Hey, you know what would prove our dedication to this project? We’ll “dogfood” it and be our own beta testers. That way, we’ll end up with a better app (after all, who knows it better than us?) and our example will show how great the app really is!

So, the idea of “dogfooding” (as in, we use our own apps, “eat our own dog food” in industry jargon) is powerful, but in this instance it’s powerfully wrong. The biggest reason it’s wrong is that you know the app too well. You know precisely what it’s supposed to do, so you’re less likely to try the truly bizarre things real beta testers will try to get your app to do.

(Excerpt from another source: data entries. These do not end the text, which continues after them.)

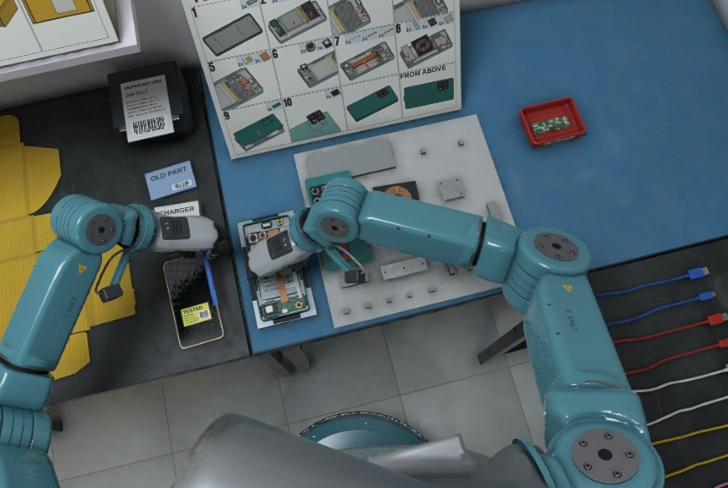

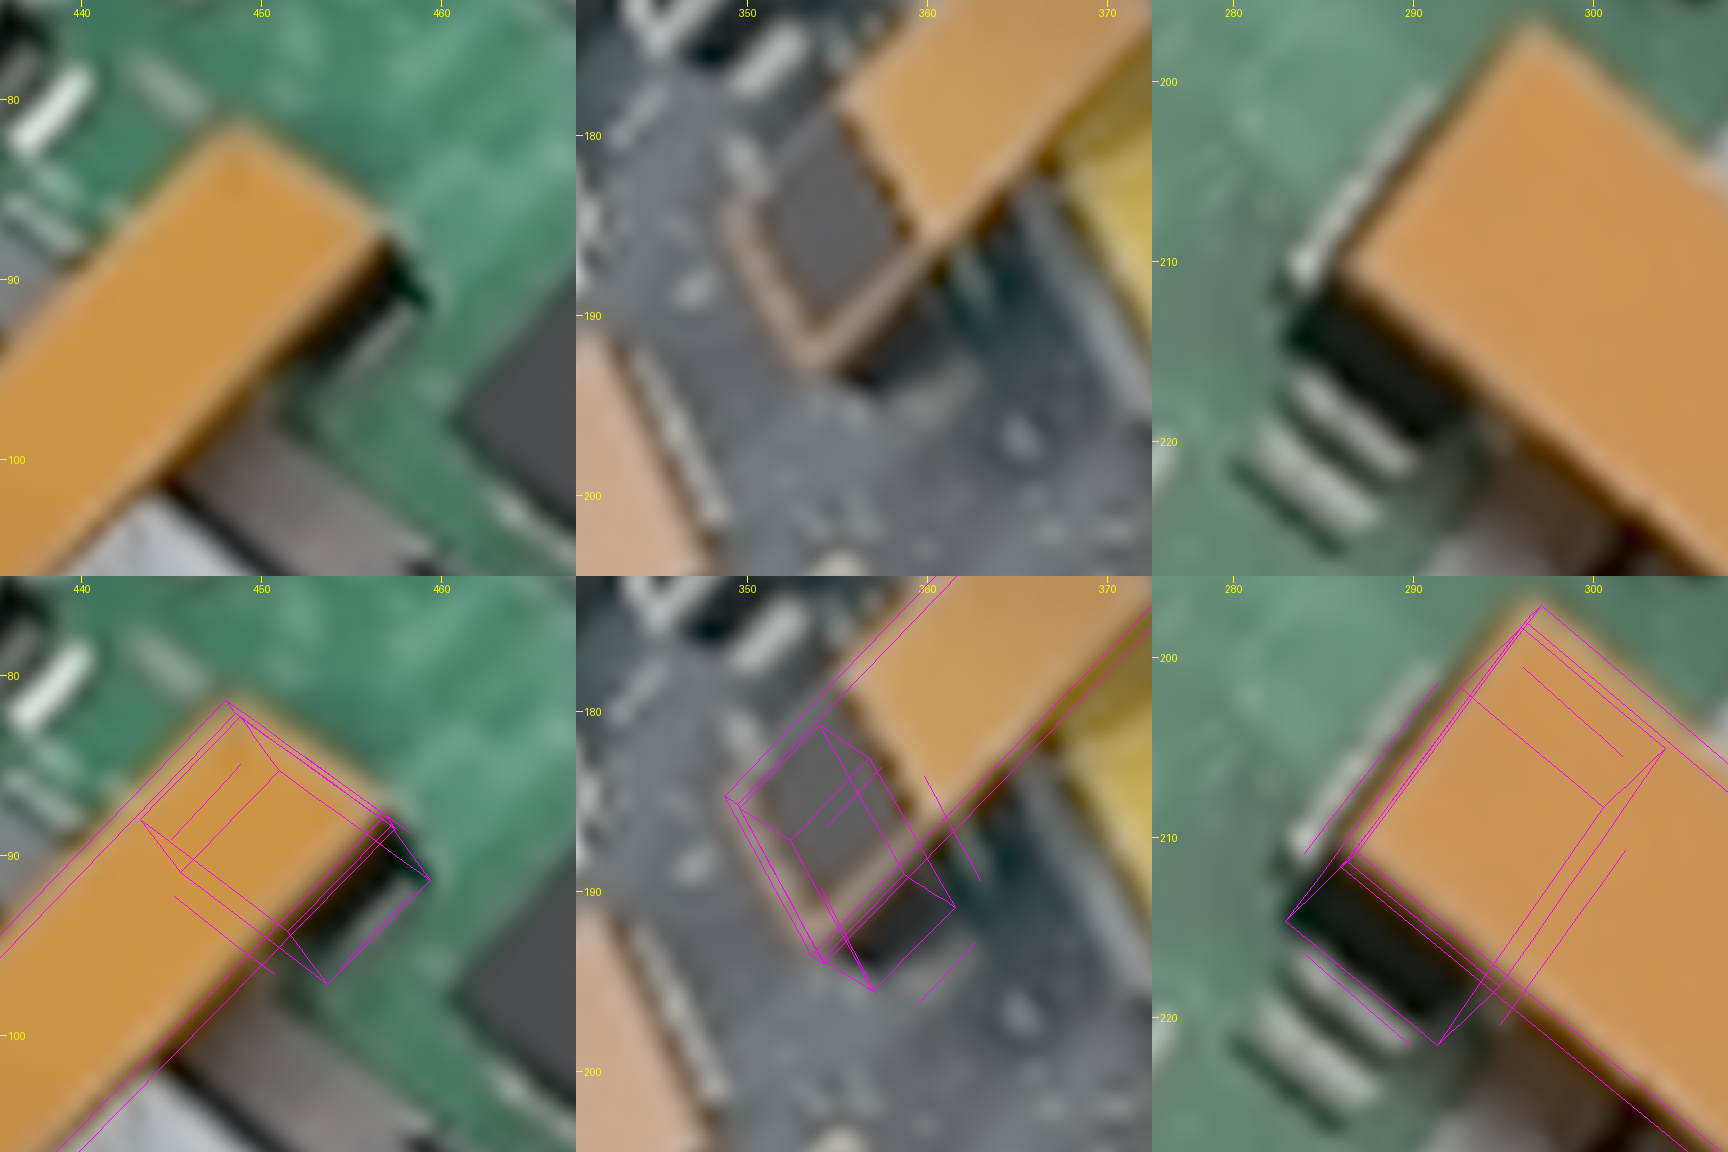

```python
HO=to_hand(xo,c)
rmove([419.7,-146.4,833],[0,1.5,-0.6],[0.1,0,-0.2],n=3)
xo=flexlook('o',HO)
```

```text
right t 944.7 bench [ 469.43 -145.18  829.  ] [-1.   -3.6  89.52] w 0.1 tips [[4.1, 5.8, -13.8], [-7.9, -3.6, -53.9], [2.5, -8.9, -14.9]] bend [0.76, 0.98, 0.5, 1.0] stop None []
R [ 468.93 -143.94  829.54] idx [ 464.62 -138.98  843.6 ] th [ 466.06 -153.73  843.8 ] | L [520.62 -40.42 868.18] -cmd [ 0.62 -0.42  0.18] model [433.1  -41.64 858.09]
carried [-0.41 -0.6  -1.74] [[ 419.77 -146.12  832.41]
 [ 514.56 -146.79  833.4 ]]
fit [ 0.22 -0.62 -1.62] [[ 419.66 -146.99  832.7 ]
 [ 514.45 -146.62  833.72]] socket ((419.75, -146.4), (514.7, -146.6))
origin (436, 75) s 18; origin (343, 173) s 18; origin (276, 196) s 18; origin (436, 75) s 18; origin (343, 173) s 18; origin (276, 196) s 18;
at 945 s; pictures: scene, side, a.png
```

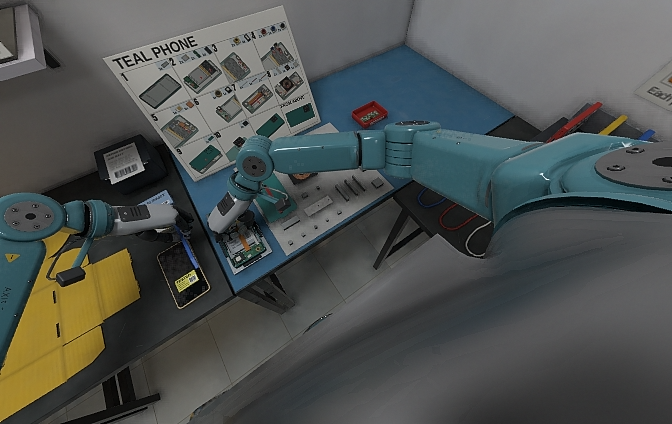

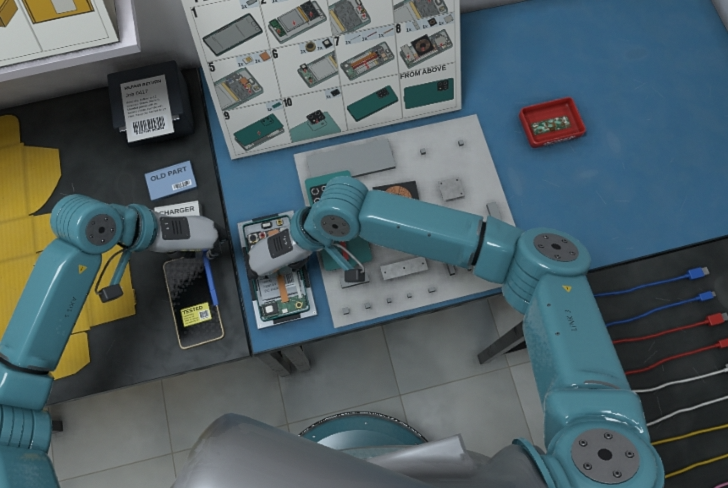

Once it’s up and running, feel free to use it if it meets your business needs, but respect your eventual users enough to conduct a real beta test program with actual beta testers. For what it’s worth, your real users shouldn’t be your beta testers, either. They’re getting tired of playing the role with no warning and no reward. Just sayin’.

Forget Why You’re Developing The App

So here you are, deep in your 14th sprint of the project and boy, those new features are coming along nicely. This has become a great team-building project for the developers, and a lot of the code will be useful later on, so the project is a great success. The app will really help … which department was that again? Never mind, it will really help them do the, uh, thing it’s helping with.

We’re all familiar with development projects getting so big and convoluted the original purpose of the exercise is lost. Managers and project owners have to take responsibility for keeping everyone’s eyes focused on the reason for the app and the ultimate definition of success.

There they are, 10 ways to absolutely wreck a mobile app dev project — and 10 ways to keep things from running off the rails.